La buona Notizia Il Vangelo della xxvii Domenica del Tempo Ordinario (Marco 10, 2-16)

Cuori frenati e cuori trasparenti

28 settembre 2021

Il brano del vangelo di domenica prossima sembrerebbe volerci mostrare una sorta di segreta congiunzione tra l’uomo adulto, la presenza di Gesù e i bambini. Possiamo rintracciare un ponte virtuale che unisce un atteggiamento adulto, che esige formule per acquisire un buon controllo sulla sua esistenza, e un comportamento infantile disarticolato, libero e spontaneo. Come sempre il Vangelo parla il linguaggio del paradosso e ci mette di fronte questa contraddittorietà del nostro essere uomini indicandoci due atteggiamenti dell’umano completamente diversi. Gesù si trova pienamente nel mezzo, tra un uomo che chiede risposte fattive ai propri quesiti esistenziali e dei bambini che irrompono sulla scena per essere toccati da Lui, con la piena esuberanza della loro età, senza schemi e senza domande. La vita che vuole funzionare con certi obiettivi e percorsi tracciati e dall’altro lato la completa apertura all’altro nella sua massima vitalità spontanea.

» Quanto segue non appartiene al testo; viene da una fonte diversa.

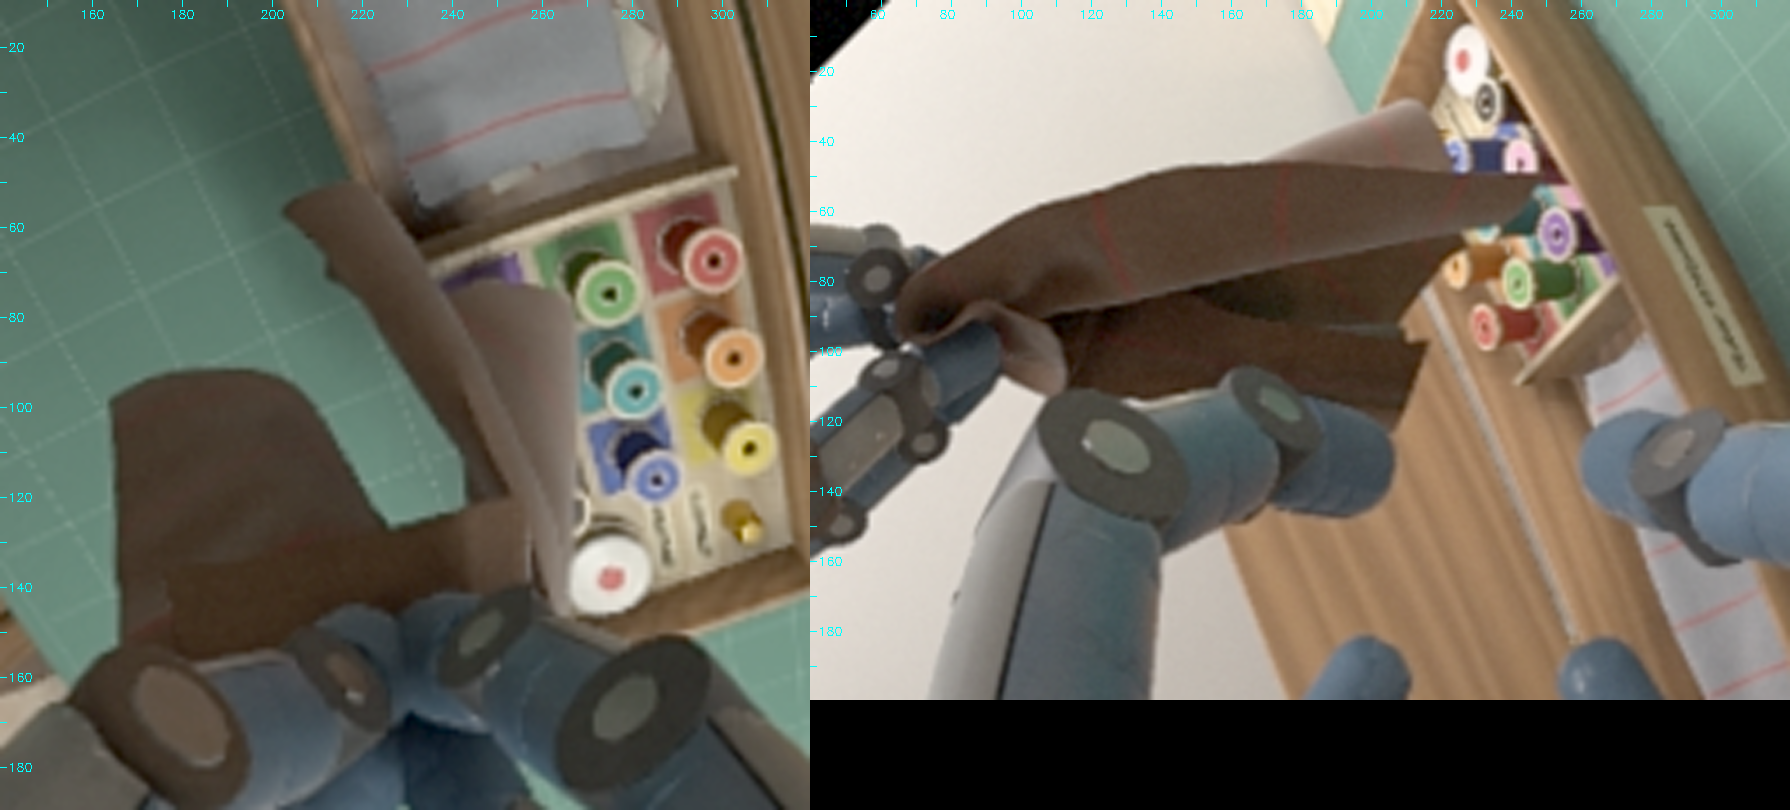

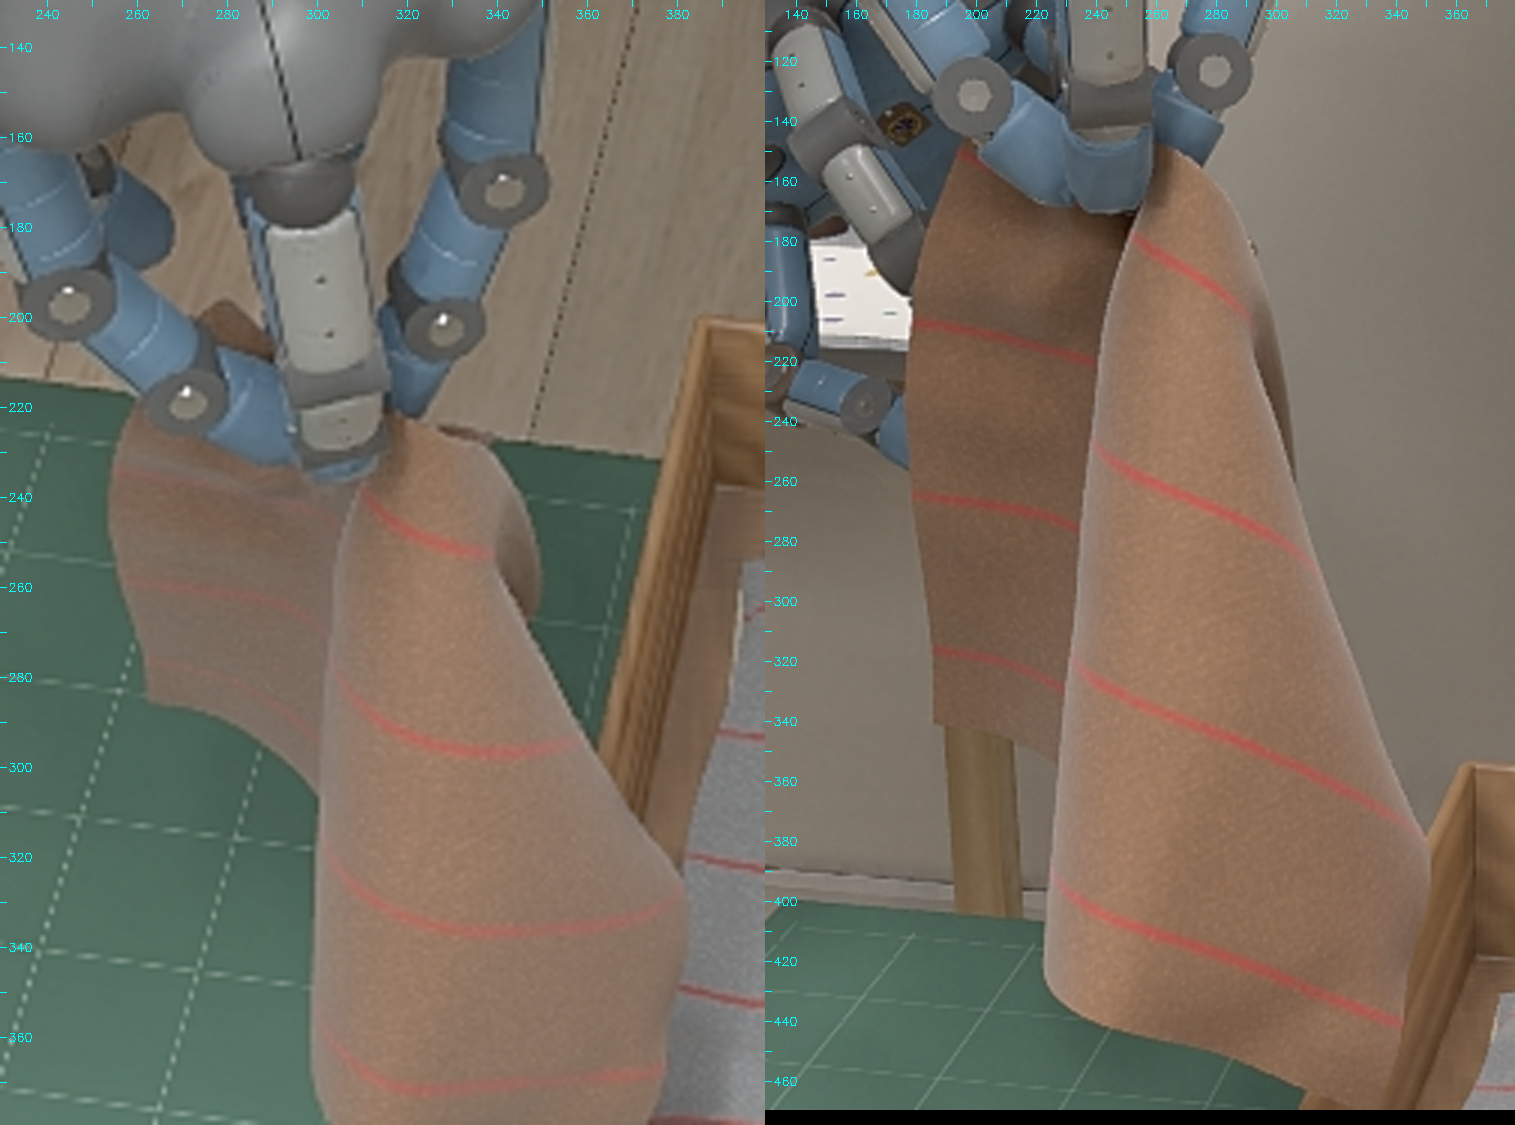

Questi due atteggiamenti dell’umano, incarnati nell’identità antropica di un adulto e di un fanciullo, esprimono due vissuti diversi: da una parte la piena gioia nell’affidamento alle braccia di Gesù, per essere stretto, guardato, riconosciuto, e dall’altra l’incapacità di un cuore duro, chiuso alla grazia che gli si manifesta davanti. Il bambino incarna questa bellezza con quei tratti di innocenza che ogni uomo conserva dentro di sé. Troppo spesso dimentichiamo questa bellezza dell’incontro con l’Altro con tutta la nostra espressività, anche corporea, con tutto il nostro sentire, scevro da pregiudizi e dalle nostre molteplici divise identitarie. La predisposizione naturale di un bambino ad accogliere il reale, con lo stupore e la trasparenza dei suoi occhi, ci mostra e ci dimostra la postura naturale con cui nasce l’essere umano.

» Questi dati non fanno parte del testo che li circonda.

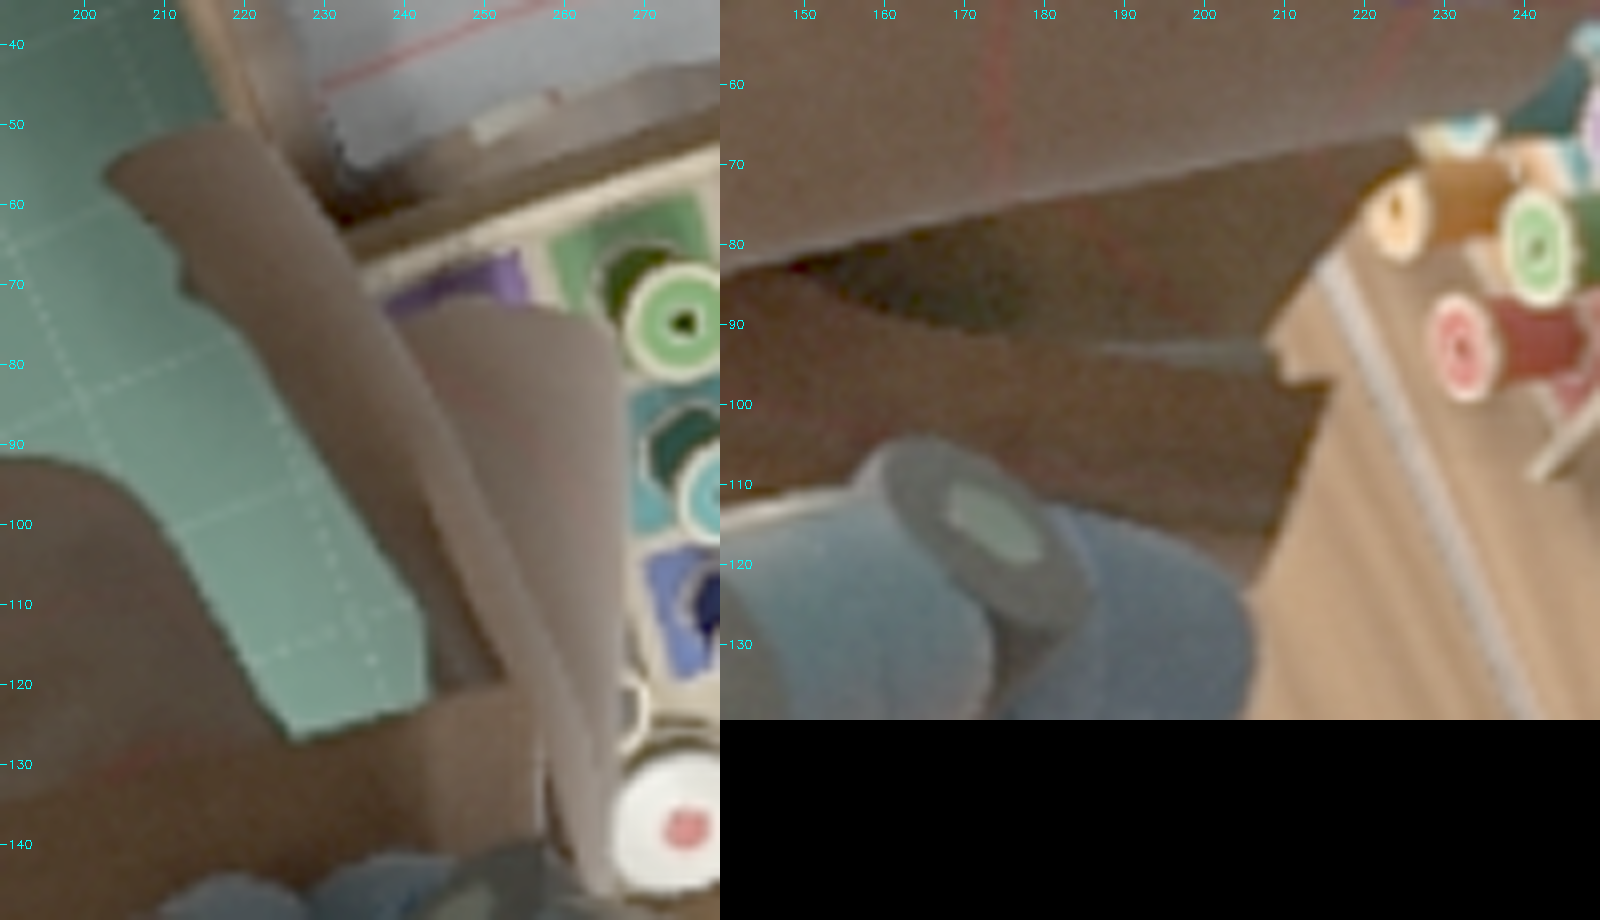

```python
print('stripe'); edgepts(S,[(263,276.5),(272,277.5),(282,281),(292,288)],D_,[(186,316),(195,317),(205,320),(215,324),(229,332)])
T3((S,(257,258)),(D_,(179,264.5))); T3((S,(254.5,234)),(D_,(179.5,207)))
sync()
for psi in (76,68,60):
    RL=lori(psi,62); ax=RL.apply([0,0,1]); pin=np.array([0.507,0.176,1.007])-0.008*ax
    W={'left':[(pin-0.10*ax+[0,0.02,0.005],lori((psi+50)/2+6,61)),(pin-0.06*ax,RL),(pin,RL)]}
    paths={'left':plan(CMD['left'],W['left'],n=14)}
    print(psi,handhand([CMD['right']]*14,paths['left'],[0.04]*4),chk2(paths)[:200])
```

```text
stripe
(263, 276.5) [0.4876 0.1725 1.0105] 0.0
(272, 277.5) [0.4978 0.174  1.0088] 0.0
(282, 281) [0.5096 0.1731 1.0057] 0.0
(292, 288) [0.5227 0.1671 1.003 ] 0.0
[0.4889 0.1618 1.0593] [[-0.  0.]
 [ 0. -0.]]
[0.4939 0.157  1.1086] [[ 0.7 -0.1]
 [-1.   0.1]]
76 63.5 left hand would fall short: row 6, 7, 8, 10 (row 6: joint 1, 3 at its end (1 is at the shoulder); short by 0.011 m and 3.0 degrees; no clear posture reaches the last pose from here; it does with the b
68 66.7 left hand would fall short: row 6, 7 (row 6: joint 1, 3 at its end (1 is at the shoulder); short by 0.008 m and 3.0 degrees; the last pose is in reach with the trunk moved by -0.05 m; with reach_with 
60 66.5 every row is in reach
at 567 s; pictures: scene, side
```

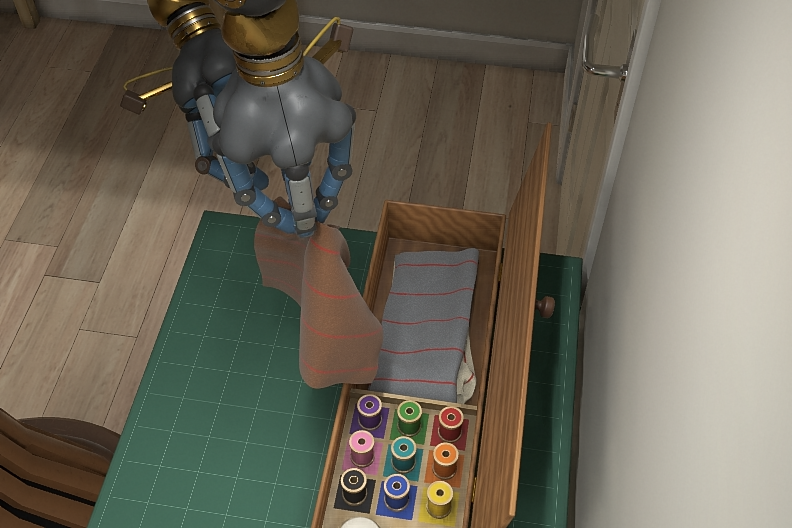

Se ci fermiamo ad osservare l’agire di un bambino, cogliamo in ogni suo gesto la libera espressività emotiva, la trasparenza nei suoi atti e la fiducia nell’altro come una sua propria realtà naturale e vitale. Il suo funzionamento è guidato da un cervello emotivo, ancorato alla sua esperienza sensoriale che lo getta nella vita con tutto lo stupore dell’esperire. Il bambino pensa secondo una logica semplice e concreta, sperimenta la vita attraverso i suoi sensi, agisce secondo un criterio del “tutto e subito”, e non si preoccupa di dire e fare cose “imperfette”.

C’è una profonda fascinazione nel poter vivere una relazione con il Signore nella sua immediatezza quasi epidermica, permettendoci di mollare le nostre difese identitarie e le nostre barriere. Sin da piccolissimi ricerchiamo il calore di un abbraccio che ci doni gioia, calore e sicurezza, e il bambino sperimenta tutto ciò sulle ginocchia di Gesù come una realtà semplice e immediata prima ancora che possa subentrare una intenzionalità volta al soddisfacimento di una propria richiesta.

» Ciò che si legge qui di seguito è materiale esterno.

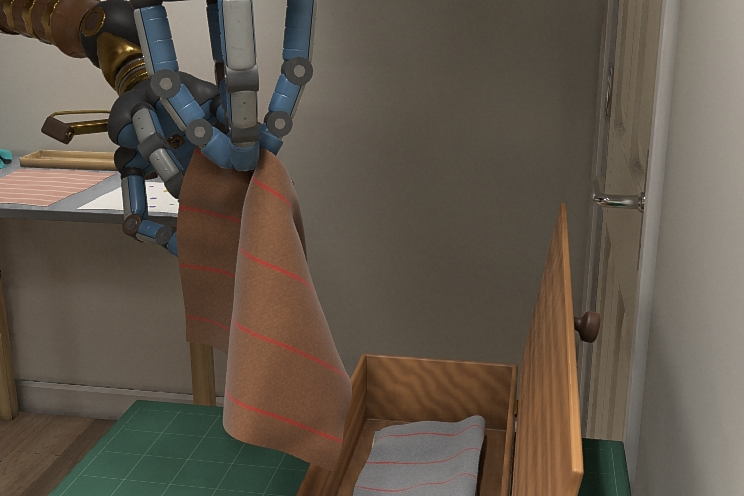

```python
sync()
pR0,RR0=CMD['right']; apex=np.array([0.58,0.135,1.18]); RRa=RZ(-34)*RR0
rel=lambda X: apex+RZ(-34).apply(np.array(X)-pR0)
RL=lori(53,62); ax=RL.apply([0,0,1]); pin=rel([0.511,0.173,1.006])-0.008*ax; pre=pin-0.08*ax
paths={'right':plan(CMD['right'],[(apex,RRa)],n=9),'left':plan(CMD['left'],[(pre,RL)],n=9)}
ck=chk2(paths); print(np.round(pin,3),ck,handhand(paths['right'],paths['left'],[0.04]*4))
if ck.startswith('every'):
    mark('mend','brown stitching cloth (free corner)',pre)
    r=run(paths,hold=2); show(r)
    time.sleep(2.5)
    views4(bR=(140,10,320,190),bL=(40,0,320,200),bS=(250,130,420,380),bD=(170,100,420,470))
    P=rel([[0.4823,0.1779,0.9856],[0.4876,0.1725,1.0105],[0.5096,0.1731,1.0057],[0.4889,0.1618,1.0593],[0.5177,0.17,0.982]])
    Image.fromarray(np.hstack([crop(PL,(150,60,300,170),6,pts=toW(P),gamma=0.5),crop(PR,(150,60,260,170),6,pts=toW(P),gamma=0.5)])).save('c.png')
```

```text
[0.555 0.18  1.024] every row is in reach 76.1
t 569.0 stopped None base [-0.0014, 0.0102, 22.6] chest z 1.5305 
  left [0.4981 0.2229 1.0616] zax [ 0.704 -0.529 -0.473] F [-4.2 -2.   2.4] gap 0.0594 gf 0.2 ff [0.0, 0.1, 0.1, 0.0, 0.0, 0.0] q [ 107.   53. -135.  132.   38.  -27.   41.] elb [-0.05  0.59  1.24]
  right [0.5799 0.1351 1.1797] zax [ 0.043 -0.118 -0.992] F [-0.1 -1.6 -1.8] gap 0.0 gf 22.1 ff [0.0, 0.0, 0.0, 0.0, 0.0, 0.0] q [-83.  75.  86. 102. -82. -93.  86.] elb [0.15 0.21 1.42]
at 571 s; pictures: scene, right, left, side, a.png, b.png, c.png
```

Il bambino accoglie l’Altro privo di aspettative performative ma solo “per essere felice”, assaporando la gioia di una intimità con il Signore, intimità e gioia che gradualmente come adulti perdiamo e dimentichiamo. Ma non possiamo rassegnarci a che lo stupore sia una caratteristica solo infantile, sperimentando poi da adulti una fede calcolata e misurata. I farisei impersonificano l’adulto che si proietta all’altro unicamente al fine di ricavarne un utile per sé, e questa logica riduce la relazione con Gesù a un mero strumento di propria salvezza spirituale. Ci incanta e ci affascina la meraviglia negli occhi del bambino, come se sovente provassimo una profonda nostalgia e desiderassimo ritornare a quella esperienza originaria, a quella modalità cristallina di sperimentare il mondo.

Gesù si indigna davanti alla logica di un cuore frenato e rivolge il suo sguardo al cuore trasparente del più indifeso, del più debole ma del più amato, lo prende in braccio, lo avvolge e lo ama profondamente, tanto da donargli il suo regno.